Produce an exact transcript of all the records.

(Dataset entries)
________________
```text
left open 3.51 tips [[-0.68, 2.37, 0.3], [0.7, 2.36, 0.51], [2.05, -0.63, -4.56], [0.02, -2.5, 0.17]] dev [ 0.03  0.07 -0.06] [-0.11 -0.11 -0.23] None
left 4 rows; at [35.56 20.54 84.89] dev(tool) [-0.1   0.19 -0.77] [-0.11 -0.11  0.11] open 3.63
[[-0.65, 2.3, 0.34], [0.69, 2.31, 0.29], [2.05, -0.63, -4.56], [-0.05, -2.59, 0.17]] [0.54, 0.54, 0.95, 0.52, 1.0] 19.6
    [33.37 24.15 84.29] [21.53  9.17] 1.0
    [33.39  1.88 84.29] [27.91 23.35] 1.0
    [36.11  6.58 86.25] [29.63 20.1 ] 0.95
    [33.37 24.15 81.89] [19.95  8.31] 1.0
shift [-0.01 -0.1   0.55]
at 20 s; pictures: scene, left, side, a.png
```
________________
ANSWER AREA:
```text
left open 3.51 tips [[-0.68, 2.37, 0.3], [0.7, 2.36, 0.51], [2.05, -0.63, -4.56], [0.02, -2.5, 0.17]] dev [ 0.03  0.07 -0.06] [-0.11 -0.11 -0.23] None
left 4 rows; at [35.56 20.54 84.89] dev(tool) [-0.1   0.19 -0.77] [-0.11 -0.11  0.11] open 3.63
[[-0.65, 2.3, 0.34], [0.69, 2.31, 0.29], [2.05, -0.63, -4.56], [-0.05, -2.59, 0.17]] [0.54, 0.54, 0.95, 0.52, 1.0] 19.6
    [33.37 24.15 84.29] [21.53  9.17] 1.0
    [33.39  1.88 84.29] [27.91 23.35] 1.0
    [36.11  6.58 86.25] [29.63 20.1 ] 0.95
    [33.37 24.15 81.89] [19.95  8.31] 1.0
shift [-0.01 -0.1   0.55]
at 20 s; pictures: scene, left, side, a.png
```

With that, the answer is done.